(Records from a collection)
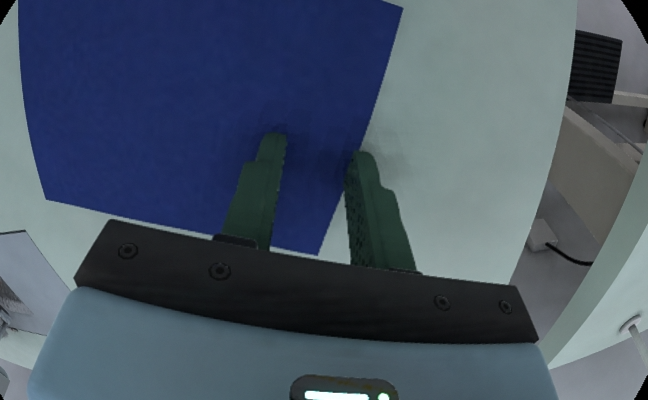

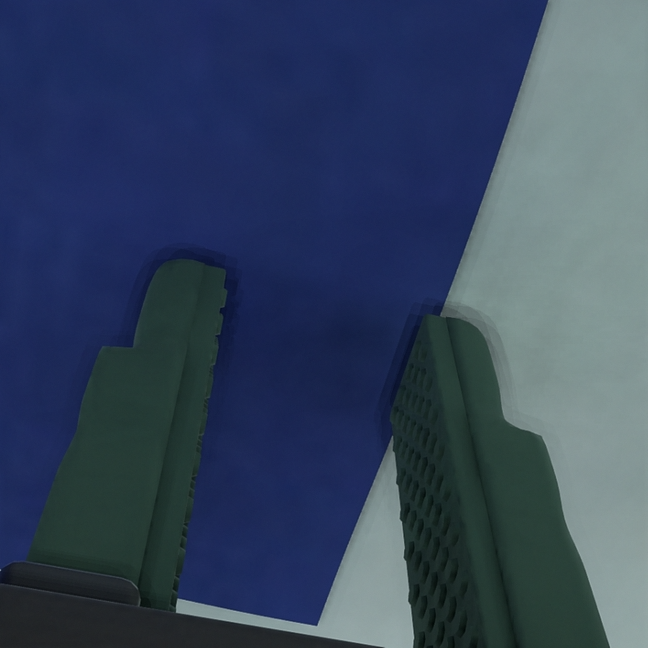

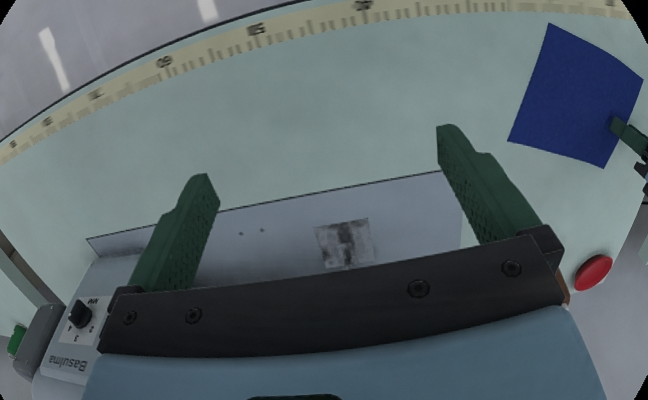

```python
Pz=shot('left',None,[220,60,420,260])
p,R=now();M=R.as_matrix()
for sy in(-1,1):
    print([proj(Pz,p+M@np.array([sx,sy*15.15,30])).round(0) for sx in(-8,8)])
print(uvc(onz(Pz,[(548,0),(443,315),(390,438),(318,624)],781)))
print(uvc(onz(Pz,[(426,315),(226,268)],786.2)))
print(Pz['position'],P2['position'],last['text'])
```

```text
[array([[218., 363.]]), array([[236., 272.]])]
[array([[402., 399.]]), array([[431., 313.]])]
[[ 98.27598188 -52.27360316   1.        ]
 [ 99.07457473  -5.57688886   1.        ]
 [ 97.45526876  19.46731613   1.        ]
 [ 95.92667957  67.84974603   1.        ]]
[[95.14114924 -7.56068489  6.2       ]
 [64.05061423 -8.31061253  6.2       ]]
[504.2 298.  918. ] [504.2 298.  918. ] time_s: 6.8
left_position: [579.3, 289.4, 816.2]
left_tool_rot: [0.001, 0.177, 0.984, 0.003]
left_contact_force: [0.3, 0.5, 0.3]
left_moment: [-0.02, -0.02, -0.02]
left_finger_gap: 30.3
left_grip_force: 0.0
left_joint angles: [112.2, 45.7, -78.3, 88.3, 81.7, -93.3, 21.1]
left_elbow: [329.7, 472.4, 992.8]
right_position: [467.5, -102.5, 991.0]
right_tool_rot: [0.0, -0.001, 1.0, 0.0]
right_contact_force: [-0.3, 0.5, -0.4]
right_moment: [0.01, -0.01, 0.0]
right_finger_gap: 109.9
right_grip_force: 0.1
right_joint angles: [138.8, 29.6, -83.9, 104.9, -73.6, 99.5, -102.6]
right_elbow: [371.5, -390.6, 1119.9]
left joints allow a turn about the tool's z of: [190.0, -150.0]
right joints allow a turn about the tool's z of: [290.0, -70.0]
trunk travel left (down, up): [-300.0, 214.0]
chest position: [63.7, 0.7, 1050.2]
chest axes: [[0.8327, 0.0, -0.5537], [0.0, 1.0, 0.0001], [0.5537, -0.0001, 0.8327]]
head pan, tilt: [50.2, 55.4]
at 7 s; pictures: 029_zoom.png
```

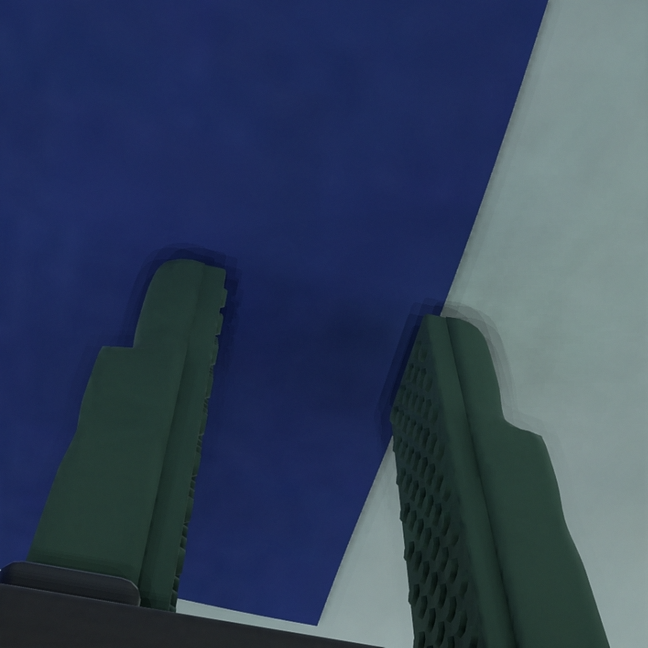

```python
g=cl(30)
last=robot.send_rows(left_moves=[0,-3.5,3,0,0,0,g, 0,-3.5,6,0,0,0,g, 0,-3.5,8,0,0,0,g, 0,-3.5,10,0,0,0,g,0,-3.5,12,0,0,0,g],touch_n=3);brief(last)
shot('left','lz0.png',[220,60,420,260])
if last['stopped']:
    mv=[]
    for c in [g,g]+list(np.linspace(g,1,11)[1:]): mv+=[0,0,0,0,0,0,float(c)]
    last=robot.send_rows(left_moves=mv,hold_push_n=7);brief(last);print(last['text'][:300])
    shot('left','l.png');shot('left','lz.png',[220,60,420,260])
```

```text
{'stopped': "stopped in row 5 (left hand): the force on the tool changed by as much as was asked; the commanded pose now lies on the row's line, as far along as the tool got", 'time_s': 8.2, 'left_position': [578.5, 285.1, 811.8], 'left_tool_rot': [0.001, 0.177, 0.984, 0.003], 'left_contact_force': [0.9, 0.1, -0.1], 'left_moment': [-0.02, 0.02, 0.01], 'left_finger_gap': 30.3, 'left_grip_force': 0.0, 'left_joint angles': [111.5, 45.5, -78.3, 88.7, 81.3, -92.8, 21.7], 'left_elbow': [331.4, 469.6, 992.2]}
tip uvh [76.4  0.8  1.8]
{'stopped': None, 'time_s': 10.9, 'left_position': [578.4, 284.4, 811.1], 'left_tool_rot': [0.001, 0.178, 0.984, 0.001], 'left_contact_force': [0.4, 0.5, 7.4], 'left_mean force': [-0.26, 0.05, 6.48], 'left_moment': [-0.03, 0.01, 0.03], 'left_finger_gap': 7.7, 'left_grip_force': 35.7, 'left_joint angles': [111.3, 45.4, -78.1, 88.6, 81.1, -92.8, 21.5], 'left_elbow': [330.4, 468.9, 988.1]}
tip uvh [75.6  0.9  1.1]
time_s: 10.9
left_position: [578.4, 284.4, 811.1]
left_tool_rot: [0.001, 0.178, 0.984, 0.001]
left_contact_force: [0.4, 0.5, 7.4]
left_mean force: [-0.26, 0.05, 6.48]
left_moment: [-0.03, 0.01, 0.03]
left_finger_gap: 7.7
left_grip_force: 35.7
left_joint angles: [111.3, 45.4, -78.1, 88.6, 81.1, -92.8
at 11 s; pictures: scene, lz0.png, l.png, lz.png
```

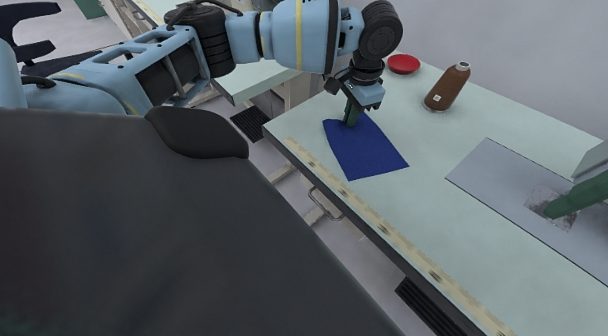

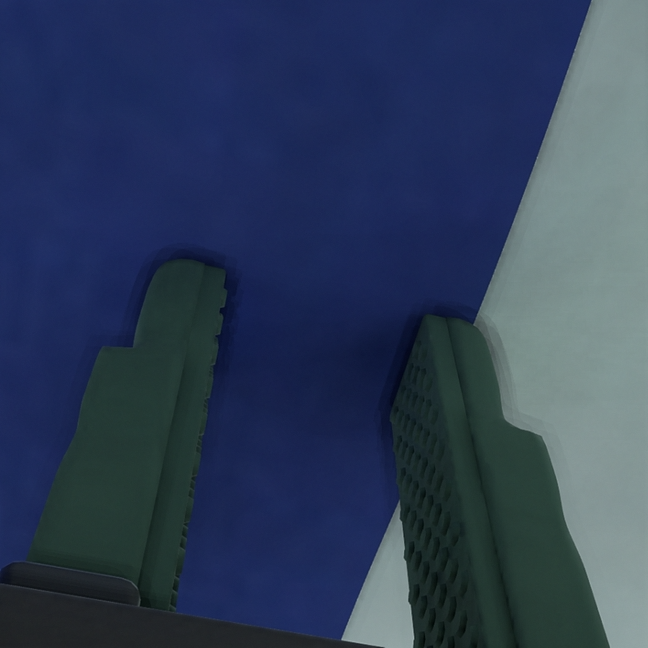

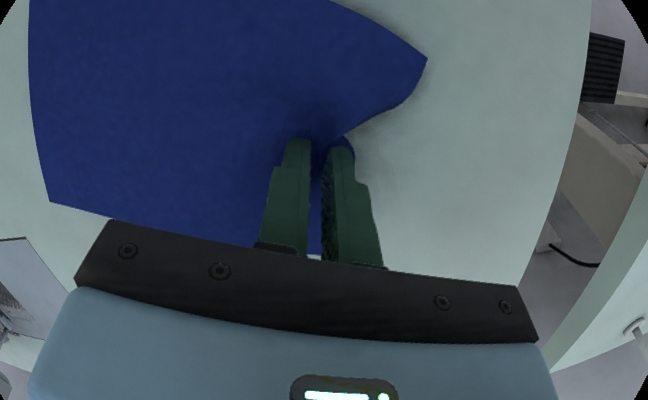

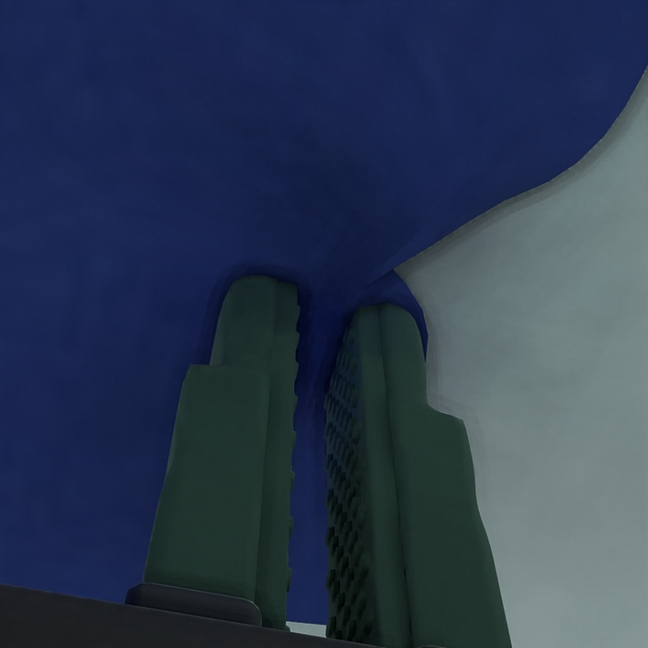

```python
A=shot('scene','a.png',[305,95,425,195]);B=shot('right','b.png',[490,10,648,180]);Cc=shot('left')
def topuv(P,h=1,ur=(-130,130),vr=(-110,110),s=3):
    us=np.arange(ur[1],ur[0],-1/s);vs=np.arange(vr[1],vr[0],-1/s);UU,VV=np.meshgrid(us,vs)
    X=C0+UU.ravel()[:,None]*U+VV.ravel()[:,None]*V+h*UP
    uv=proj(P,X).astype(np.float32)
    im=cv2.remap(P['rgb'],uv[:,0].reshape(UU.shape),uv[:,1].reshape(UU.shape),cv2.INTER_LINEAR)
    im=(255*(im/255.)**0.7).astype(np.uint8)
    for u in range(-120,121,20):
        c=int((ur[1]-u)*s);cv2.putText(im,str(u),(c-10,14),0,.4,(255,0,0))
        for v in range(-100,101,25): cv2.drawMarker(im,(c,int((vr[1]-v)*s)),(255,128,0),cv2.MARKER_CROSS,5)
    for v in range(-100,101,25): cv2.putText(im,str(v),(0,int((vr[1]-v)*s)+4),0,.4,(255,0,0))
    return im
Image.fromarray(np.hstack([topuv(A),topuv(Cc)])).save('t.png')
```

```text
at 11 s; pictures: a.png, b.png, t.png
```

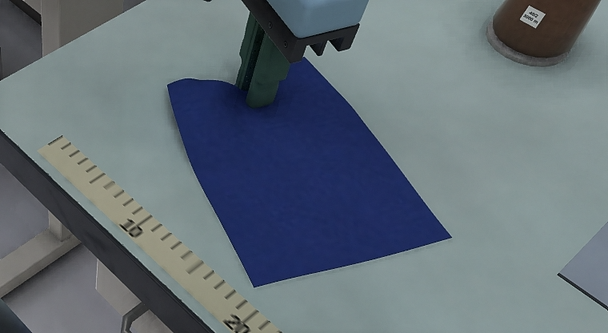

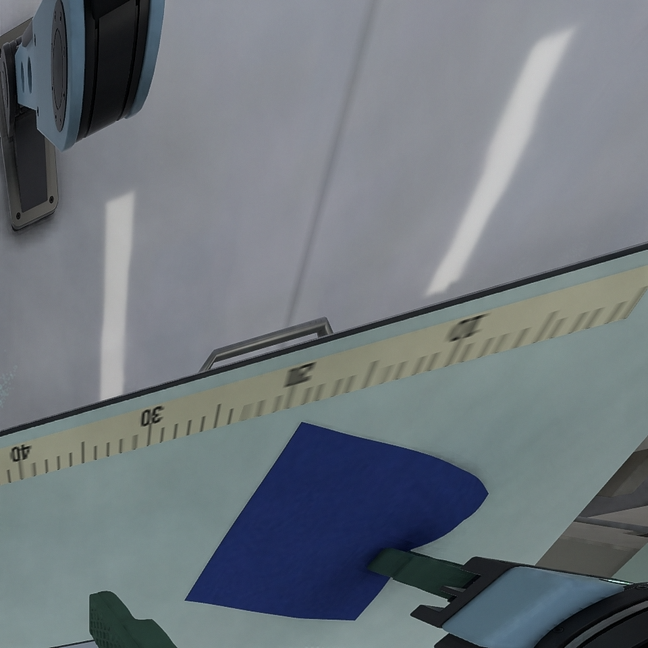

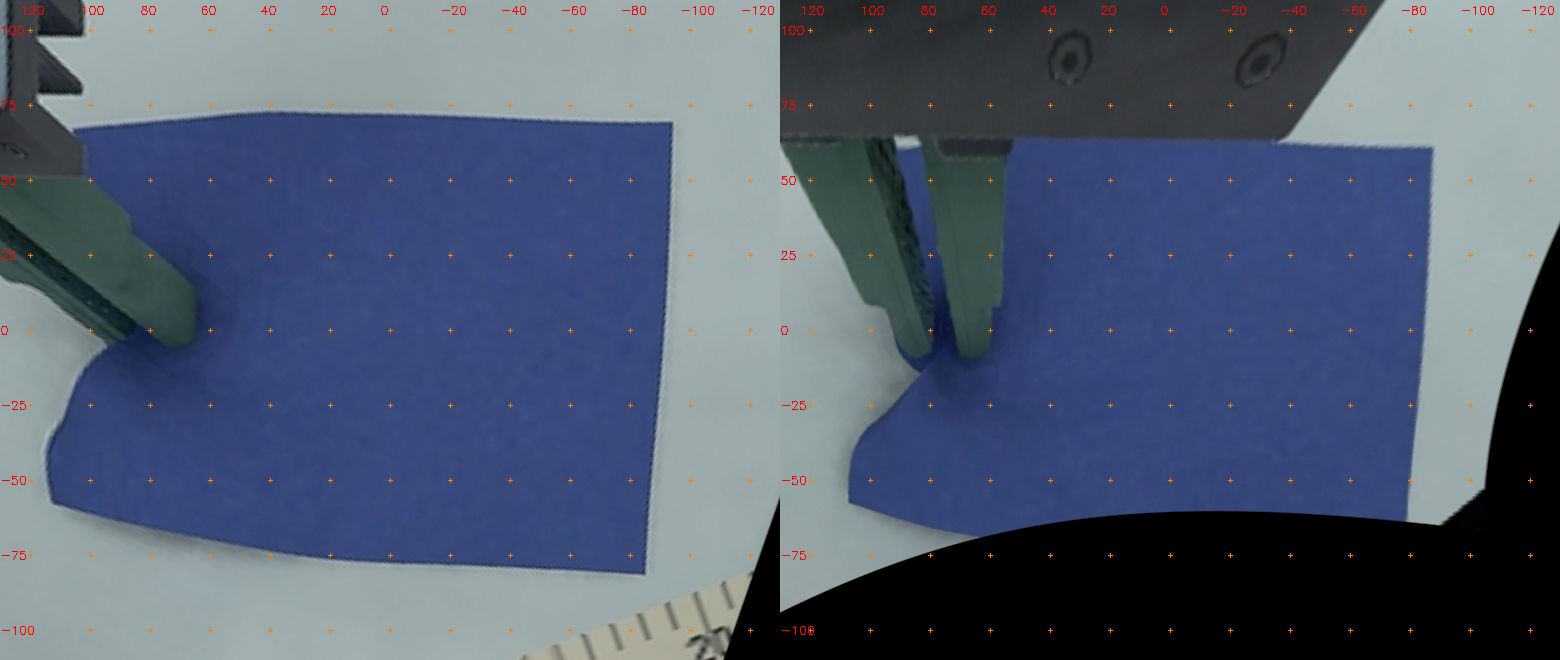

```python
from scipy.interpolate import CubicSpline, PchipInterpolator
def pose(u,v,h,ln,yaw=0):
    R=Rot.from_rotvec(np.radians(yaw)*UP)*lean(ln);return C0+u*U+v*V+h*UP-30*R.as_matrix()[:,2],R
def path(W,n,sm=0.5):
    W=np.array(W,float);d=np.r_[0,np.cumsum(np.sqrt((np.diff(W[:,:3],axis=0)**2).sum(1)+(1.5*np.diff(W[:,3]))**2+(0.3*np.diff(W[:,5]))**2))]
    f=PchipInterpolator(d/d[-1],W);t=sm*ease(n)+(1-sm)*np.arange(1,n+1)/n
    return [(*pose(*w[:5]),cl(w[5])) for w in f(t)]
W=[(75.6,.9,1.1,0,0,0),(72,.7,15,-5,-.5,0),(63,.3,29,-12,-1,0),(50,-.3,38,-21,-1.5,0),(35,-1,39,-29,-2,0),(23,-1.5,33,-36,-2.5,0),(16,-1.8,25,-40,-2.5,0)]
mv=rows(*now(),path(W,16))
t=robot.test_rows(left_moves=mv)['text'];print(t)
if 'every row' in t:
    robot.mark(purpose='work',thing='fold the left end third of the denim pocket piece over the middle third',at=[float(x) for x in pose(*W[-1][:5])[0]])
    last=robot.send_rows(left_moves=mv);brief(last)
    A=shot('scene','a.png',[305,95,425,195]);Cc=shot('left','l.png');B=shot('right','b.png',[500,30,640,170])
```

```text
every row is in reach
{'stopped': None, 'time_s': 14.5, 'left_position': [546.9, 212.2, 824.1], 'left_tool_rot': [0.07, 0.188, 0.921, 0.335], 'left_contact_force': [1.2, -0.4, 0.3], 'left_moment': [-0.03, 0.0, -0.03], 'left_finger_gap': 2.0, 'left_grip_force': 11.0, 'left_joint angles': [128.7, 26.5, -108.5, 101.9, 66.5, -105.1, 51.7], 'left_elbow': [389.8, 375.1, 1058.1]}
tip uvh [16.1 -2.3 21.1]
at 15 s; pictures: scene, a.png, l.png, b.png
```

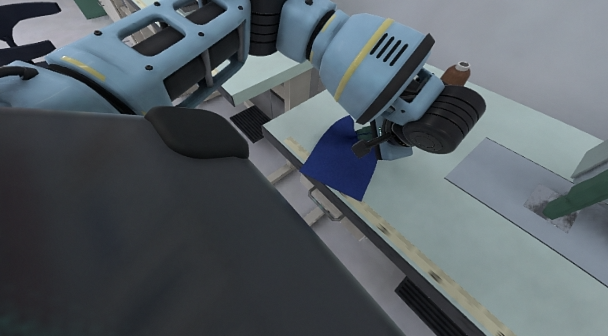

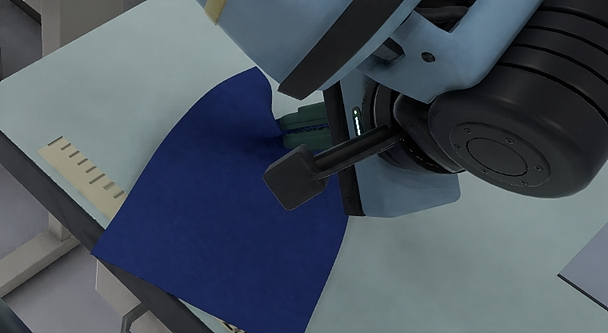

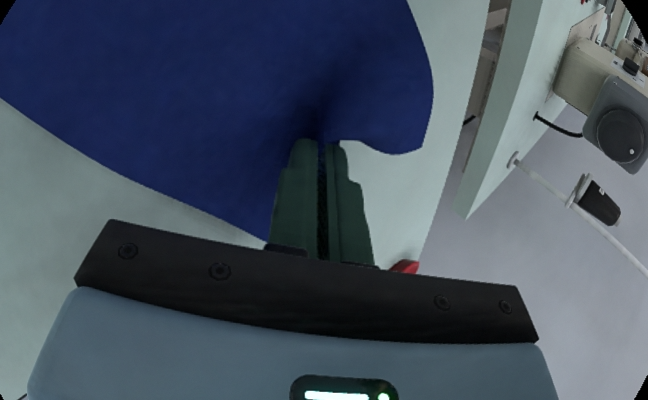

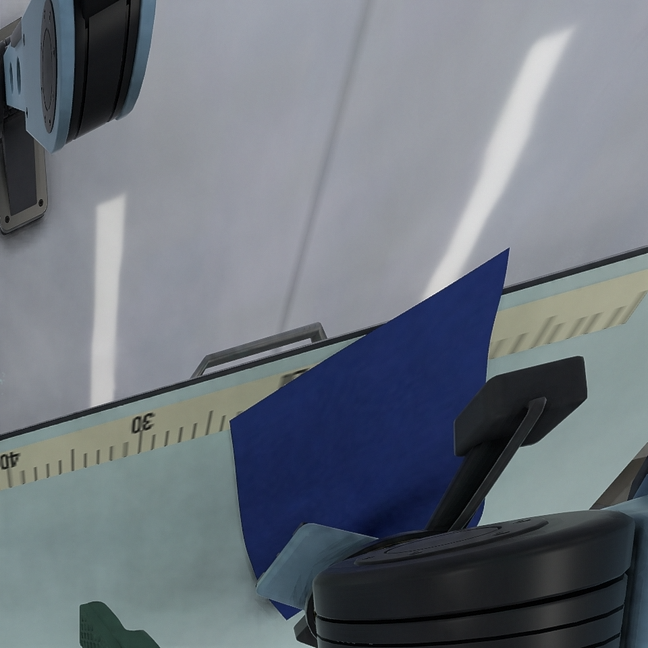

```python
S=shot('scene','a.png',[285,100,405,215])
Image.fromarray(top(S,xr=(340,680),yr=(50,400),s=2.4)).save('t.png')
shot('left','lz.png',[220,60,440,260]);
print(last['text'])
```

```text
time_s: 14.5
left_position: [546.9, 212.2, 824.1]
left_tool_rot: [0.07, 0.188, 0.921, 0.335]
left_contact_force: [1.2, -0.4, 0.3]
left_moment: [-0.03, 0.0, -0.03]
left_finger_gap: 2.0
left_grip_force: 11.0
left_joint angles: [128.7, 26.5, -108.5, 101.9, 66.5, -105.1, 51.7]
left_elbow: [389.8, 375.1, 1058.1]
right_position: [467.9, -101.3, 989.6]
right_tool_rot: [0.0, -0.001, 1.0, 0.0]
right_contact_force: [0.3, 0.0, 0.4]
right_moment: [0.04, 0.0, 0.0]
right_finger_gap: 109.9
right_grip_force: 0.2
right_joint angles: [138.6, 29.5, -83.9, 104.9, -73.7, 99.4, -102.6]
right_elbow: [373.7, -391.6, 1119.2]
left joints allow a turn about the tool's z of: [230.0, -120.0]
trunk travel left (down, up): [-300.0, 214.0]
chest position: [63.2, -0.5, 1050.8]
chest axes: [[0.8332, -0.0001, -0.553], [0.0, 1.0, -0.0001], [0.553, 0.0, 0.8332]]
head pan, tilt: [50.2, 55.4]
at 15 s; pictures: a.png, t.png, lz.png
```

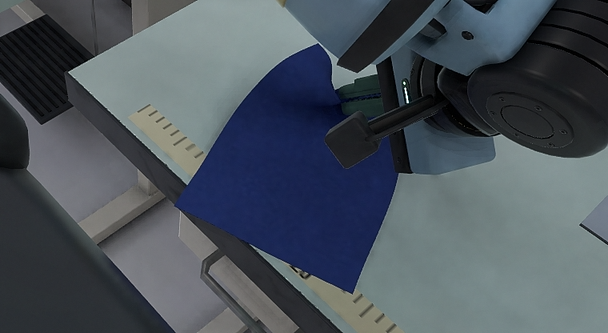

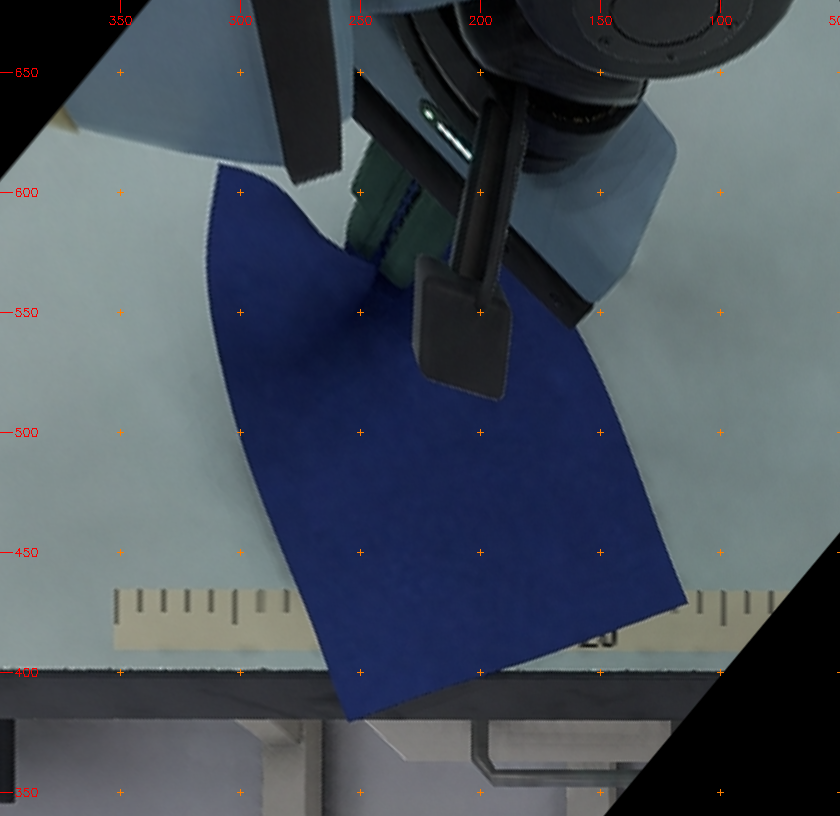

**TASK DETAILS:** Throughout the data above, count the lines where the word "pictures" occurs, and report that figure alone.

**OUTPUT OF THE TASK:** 5